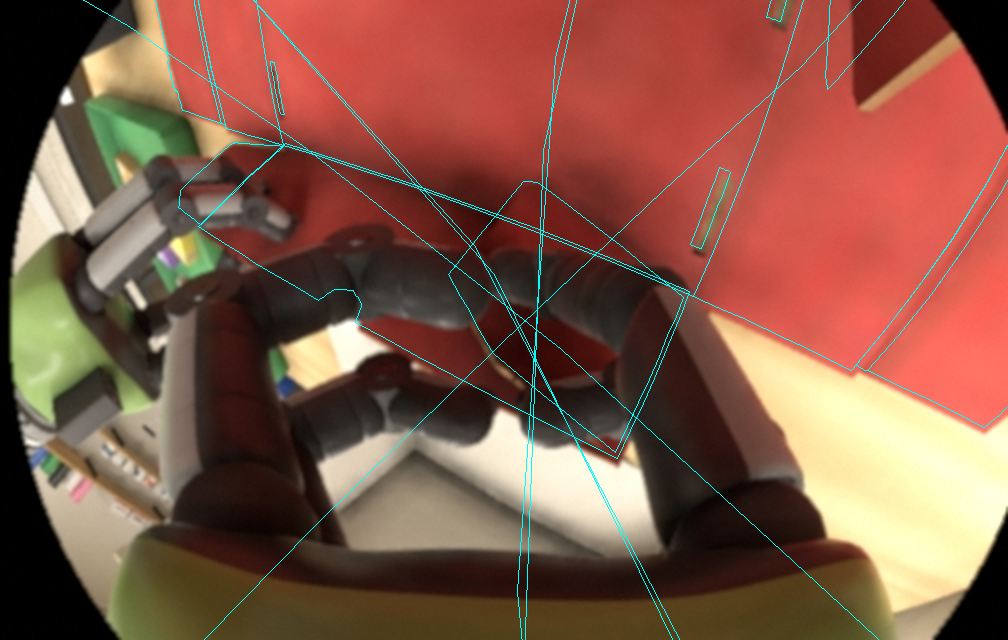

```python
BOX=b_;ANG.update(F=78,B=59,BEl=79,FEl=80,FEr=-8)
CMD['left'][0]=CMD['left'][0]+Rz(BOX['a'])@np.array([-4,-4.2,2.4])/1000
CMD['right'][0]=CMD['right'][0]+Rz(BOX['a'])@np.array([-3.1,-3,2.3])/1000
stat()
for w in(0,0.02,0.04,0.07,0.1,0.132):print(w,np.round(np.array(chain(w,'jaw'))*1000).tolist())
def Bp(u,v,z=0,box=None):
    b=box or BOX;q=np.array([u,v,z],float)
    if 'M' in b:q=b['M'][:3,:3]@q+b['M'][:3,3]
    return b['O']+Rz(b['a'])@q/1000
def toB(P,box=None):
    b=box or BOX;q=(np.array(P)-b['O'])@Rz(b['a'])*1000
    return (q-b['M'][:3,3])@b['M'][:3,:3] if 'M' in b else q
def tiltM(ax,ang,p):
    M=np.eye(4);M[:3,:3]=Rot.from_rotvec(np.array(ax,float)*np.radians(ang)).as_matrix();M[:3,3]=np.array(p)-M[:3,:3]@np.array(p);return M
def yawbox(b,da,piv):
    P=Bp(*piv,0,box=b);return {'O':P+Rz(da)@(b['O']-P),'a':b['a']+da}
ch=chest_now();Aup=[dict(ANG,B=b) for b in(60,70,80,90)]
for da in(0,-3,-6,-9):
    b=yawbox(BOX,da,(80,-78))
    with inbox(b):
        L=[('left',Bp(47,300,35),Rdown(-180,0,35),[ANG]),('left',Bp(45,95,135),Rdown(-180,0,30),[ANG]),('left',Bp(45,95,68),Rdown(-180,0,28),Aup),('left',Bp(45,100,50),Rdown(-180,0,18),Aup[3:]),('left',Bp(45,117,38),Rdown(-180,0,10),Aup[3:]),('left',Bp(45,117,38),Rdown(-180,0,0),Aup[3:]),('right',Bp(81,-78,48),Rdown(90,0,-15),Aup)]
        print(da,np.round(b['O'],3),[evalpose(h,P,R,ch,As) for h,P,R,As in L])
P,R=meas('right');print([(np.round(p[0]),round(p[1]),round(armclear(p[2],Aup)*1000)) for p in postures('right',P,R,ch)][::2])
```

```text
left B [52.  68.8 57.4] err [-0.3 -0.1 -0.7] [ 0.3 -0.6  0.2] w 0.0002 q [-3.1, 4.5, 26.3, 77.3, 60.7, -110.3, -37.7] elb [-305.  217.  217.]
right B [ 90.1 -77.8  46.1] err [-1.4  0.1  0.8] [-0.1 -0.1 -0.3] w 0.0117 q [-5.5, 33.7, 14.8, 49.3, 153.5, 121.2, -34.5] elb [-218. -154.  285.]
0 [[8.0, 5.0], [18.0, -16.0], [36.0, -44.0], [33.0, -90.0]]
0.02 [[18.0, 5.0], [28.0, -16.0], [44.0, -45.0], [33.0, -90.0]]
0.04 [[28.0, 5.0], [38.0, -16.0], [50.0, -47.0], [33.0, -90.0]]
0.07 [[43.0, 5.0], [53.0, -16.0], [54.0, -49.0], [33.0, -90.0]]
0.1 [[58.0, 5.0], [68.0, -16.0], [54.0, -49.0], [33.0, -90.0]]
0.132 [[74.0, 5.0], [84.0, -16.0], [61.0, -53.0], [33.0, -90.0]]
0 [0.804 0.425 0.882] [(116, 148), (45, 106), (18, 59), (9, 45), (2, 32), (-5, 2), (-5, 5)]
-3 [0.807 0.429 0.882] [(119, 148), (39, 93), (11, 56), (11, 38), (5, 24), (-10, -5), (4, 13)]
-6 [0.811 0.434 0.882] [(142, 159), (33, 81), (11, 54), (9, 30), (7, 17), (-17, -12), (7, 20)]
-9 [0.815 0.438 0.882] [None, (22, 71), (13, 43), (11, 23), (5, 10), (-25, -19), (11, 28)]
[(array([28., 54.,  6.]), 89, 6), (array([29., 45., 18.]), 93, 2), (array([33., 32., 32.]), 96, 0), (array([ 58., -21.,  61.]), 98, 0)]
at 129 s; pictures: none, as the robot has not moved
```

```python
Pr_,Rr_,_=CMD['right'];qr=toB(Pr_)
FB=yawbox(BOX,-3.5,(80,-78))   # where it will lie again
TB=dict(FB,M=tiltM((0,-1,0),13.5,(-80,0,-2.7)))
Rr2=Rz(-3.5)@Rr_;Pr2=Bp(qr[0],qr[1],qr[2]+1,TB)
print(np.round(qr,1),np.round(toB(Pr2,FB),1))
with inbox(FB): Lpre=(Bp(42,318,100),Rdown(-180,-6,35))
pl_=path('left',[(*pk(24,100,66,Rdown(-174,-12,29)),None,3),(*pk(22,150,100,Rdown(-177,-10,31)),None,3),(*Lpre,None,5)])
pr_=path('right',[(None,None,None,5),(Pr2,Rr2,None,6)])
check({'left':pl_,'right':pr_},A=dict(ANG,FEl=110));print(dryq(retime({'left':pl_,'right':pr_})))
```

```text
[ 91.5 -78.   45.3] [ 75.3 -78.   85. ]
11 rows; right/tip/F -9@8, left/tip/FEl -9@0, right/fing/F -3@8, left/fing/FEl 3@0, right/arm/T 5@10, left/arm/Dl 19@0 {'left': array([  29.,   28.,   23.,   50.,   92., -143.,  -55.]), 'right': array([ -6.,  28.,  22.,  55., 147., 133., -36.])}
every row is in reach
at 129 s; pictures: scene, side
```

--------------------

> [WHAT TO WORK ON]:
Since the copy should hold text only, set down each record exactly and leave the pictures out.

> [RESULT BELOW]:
```python
BOX=b_;ANG.update(F=78,B=59,BEl=79,FEl=80,FEr=-8)
CMD['left'][0]=CMD['left'][0]+Rz(BOX['a'])@np.array([-4,-4.2,2.4])/1000
CMD['right'][0]=CMD['right'][0]+Rz(BOX['a'])@np.array([-3.1,-3,2.3])/1000
stat()
for w in(0,0.02,0.04,0.07,0.1,0.132):print(w,np.round(np.array(chain(w,'jaw'))*1000).tolist())
def Bp(u,v,z=0,box=None):
    b=box or BOX;q=np.array([u,v,z],float)
    if 'M' in b:q=b['M'][:3,:3]@q+b['M'][:3,3]
    return b['O']+Rz(b['a'])@q/1000
def toB(P,box=None):
    b=box or BOX;q=(np.array(P)-b['O'])@Rz(b['a'])*1000
    return (q-b['M'][:3,3])@b['M'][:3,:3] if 'M' in b else q
def tiltM(ax,ang,p):
    M=np.eye(4);M[:3,:3]=Rot.from_rotvec(np.array(ax,float)*np.radians(ang)).as_matrix();M[:3,3]=np.array(p)-M[:3,:3]@np.array(p);return M
def yawbox(b,da,piv):
    P=Bp(*piv,0,box=b);return {'O':P+Rz(da)@(b['O']-P),'a':b['a']+da}
ch=chest_now();Aup=[dict(ANG,B=b) for b in(60,70,80,90)]
for da in(0,-3,-6,-9):
    b=yawbox(BOX,da,(80,-78))
    with inbox(b):
        L=[('left',Bp(47,300,35),Rdown(-180,0,35),[ANG]),('left',Bp(45,95,135),Rdown(-180,0,30),[ANG]),('left',Bp(45,95,68),Rdown(-180,0,28),Aup),('left',Bp(45,100,50),Rdown(-180,0,18),Aup[3:]),('left',Bp(45,117,38),Rdown(-180,0,10),Aup[3:]),('left',Bp(45,117,38),Rdown(-180,0,0),Aup[3:]),('right',Bp(81,-78,48),Rdown(90,0,-15),Aup)]
        print(da,np.round(b['O'],3),[evalpose(h,P,R,ch,As) for h,P,R,As in L])
P,R=meas('right');print([(np.round(p[0]),round(p[1]),round(armclear(p[2],Aup)*1000)) for p in postures('right',P,R,ch)][::2])
```

```text
left B [52.  68.8 57.4] err [-0.3 -0.1 -0.7] [ 0.3 -0.6  0.2] w 0.0002 q [-3.1, 4.5, 26.3, 77.3, 60.7, -110.3, -37.7] elb [-305.  217.  217.]
right B [ 90.1 -77.8  46.1] err [-1.4  0.1  0.8] [-0.1 -0.1 -0.3] w 0.0117 q [-5.5, 33.7, 14.8, 49.3, 153.5, 121.2, -34.5] elb [-218. -154.  285.]
0 [[8.0, 5.0], [18.0, -16.0], [36.0, -44.0], [33.0, -90.0]]
0.02 [[18.0, 5.0], [28.0, -16.0], [44.0, -45.0], [33.0, -90.0]]
0.04 [[28.0, 5.0], [38.0, -16.0], [50.0, -47.0], [33.0, -90.0]]
0.07 [[43.0, 5.0], [53.0, -16.0], [54.0, -49.0], [33.0, -90.0]]
0.1 [[58.0, 5.0], [68.0, -16.0], [54.0, -49.0], [33.0, -90.0]]
0.132 [[74.0, 5.0], [84.0, -16.0], [61.0, -53.0], [33.0, -90.0]]
0 [0.804 0.425 0.882] [(116, 148), (45, 106), (18, 59), (9, 45), (2, 32), (-5, 2), (-5, 5)]
-3 [0.807 0.429 0.882] [(119, 148), (39, 93), (11, 56), (11, 38), (5, 24), (-10, -5), (4, 13)]
-6 [0.811 0.434 0.882] [(142, 159), (33, 81), (11, 54), (9, 30), (7, 17), (-17, -12), (7, 20)]
-9 [0.815 0.438 0.882] [None, (22, 71), (13, 43), (11, 23), (5, 10), (-25, -19), (11, 28)]
[(array([28., 54.,  6.]), 89, 6), (array([29., 45., 18.]), 93, 2), (array([33., 32., 32.]), 96, 0), (array([ 58., -21.,  61.]), 98, 0)]
at 129 s; pictures: none, as the robot has not moved
```

```python
Pr_,Rr_,_=CMD['right'];qr=toB(Pr_)
FB=yawbox(BOX,-3.5,(80,-78))   # where it will lie again
TB=dict(FB,M=tiltM((0,-1,0),13.5,(-80,0,-2.7)))
Rr2=Rz(-3.5)@Rr_;Pr2=Bp(qr[0],qr[1],qr[2]+1,TB)
print(np.round(qr,1),np.round(toB(Pr2,FB),1))
with inbox(FB): Lpre=(Bp(42,318,100),Rdown(-180,-6,35))
pl_=path('left',[(*pk(24,100,66,Rdown(-174,-12,29)),None,3),(*pk(22,150,100,Rdown(-177,-10,31)),None,3),(*Lpre,None,5)])
pr_=path('right',[(None,None,None,5),(Pr2,Rr2,None,6)])
check({'left':pl_,'right':pr_},A=dict(ANG,FEl=110));print(dryq(retime({'left':pl_,'right':pr_})))
```

```text
[ 91.5 -78.   45.3] [ 75.3 -78.   85. ]
11 rows; right/tip/F -9@8, left/tip/FEl -9@0, right/fing/F -3@8, left/fing/FEl 3@0, right/arm/T 5@10, left/arm/Dl 19@0 {'left': array([  29.,   28.,   23.,   50.,   92., -143.,  -55.]), 'right': array([ -6.,  28.,  22.,  55., 147., 133., -36.])}
every row is in reach
at 129 s; pictures: scene, side
```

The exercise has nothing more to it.